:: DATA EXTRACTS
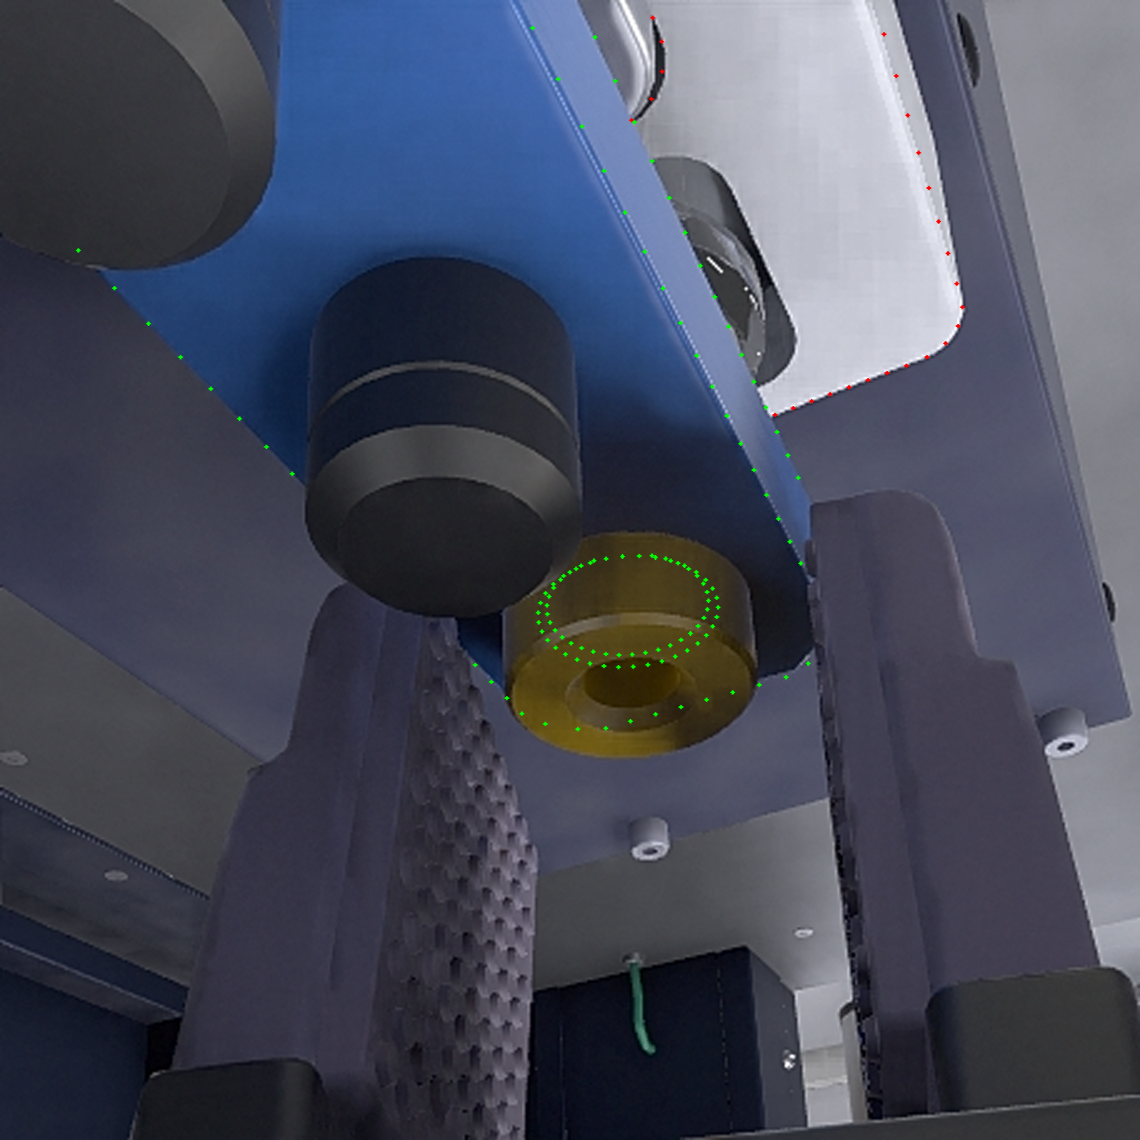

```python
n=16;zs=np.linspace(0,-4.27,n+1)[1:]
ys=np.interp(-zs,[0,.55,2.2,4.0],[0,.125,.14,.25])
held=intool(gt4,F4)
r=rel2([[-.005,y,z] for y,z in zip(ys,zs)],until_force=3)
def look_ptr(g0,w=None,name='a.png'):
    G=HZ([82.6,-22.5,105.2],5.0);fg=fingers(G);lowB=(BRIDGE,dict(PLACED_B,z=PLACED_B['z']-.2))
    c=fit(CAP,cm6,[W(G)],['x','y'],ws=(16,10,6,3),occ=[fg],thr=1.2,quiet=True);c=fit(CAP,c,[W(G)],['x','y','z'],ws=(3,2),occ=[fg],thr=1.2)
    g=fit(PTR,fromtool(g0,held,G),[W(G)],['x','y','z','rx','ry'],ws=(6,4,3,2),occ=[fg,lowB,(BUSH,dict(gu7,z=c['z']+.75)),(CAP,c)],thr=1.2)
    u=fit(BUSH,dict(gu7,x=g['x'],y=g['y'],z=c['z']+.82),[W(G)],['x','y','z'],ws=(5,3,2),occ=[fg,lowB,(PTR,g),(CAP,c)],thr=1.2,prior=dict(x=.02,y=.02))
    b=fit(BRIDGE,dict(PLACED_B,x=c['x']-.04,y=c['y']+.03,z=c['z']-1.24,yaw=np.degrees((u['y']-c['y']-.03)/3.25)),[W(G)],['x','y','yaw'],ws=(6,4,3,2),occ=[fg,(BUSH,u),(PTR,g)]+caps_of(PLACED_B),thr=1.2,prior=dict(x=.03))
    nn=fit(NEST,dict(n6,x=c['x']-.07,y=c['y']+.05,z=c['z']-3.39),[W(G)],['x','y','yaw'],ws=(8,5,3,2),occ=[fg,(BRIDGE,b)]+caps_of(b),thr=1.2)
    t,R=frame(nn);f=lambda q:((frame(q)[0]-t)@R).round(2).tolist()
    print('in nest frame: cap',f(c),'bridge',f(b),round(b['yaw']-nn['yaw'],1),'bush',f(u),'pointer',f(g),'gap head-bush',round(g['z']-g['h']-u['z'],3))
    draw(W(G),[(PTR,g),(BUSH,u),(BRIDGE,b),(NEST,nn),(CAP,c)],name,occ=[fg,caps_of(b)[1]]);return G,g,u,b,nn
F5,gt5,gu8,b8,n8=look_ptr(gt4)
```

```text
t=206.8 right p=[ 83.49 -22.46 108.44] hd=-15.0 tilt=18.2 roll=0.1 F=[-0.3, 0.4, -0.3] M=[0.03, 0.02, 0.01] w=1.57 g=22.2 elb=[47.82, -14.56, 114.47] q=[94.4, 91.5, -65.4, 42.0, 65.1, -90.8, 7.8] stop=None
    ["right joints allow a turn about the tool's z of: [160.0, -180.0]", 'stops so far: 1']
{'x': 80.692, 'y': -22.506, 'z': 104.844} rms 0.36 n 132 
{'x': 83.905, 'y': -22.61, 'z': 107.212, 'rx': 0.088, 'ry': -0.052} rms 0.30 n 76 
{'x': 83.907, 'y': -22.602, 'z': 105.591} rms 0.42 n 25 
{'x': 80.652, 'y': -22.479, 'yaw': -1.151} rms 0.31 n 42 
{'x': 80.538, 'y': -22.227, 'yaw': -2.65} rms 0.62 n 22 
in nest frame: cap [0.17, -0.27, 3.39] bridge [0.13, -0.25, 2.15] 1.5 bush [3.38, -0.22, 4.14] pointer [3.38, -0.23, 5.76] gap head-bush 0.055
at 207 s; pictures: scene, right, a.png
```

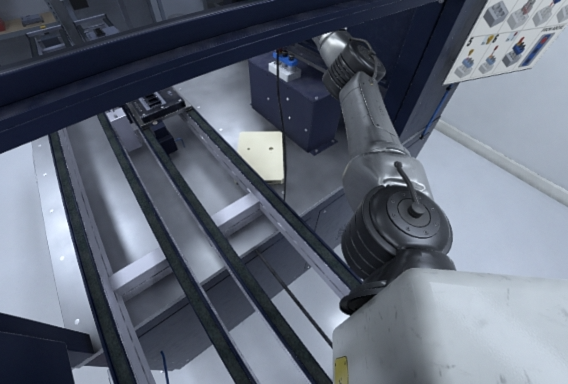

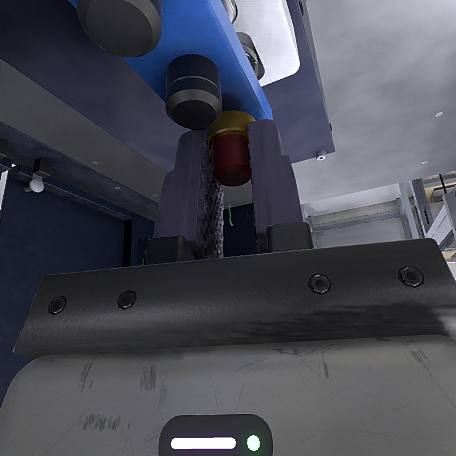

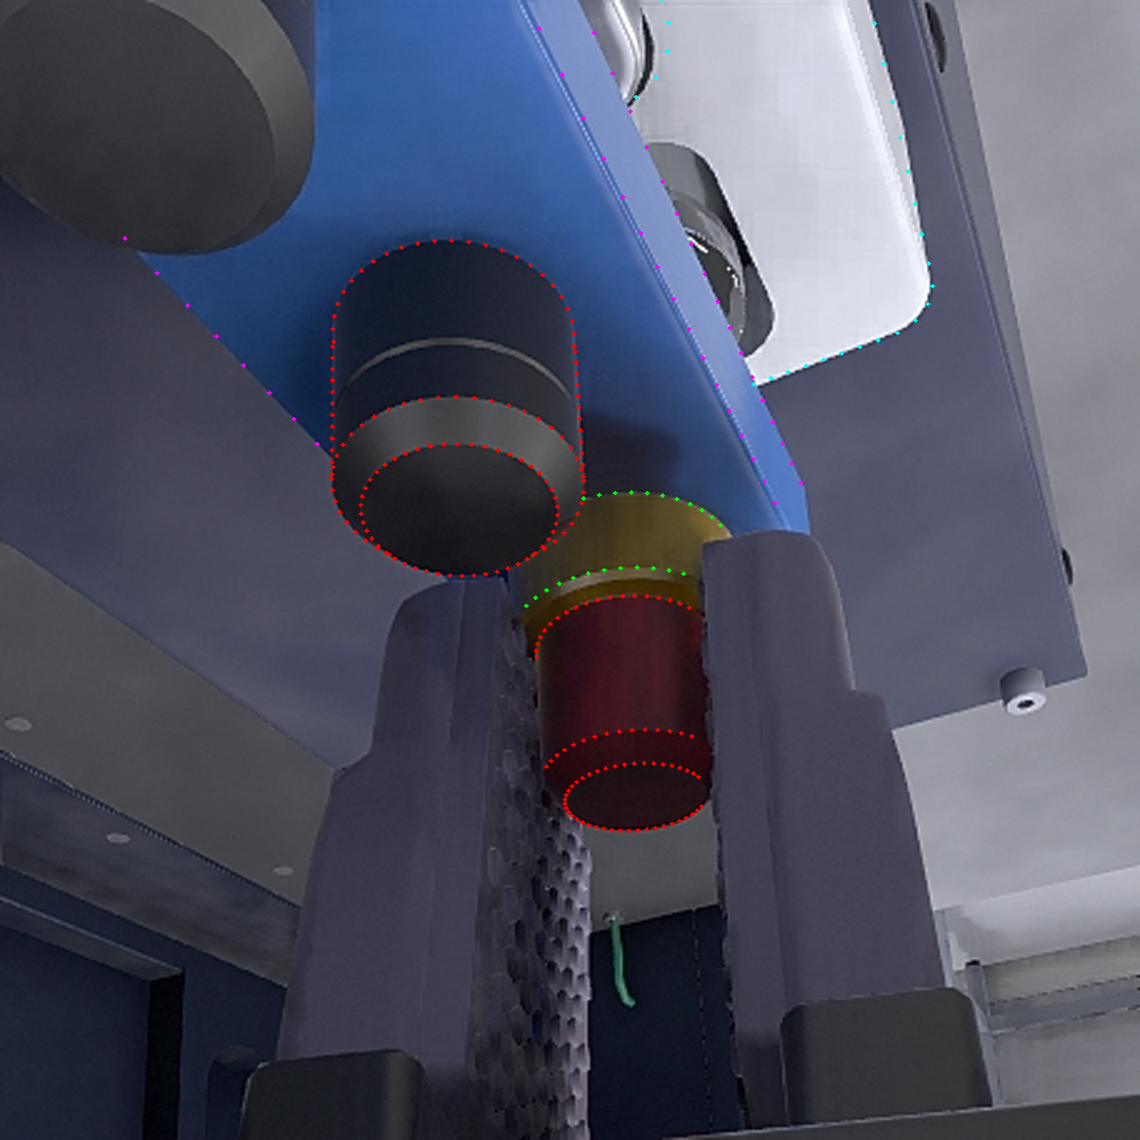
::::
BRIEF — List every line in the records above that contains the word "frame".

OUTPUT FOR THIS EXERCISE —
    t,R=frame(nn);f=lambda q:((frame(q)[0]-t)@R).round(2).tolist()
    print('in nest frame: cap',f(c),'bridge',f(b),round(b['yaw']-nn['yaw'],1),'bush',f(u),'pointer',f(g),'gap head-bush',round(g['z']-g['h']-u['z'],3))
in nest frame: cap [0.17, -0.27, 3.39] bridge [0.13, -0.25, 2.15] 1.5 bush [3.38, -0.22, 4.14] pointer [3.38, -0.23, 5.76] gap head-bush 0.055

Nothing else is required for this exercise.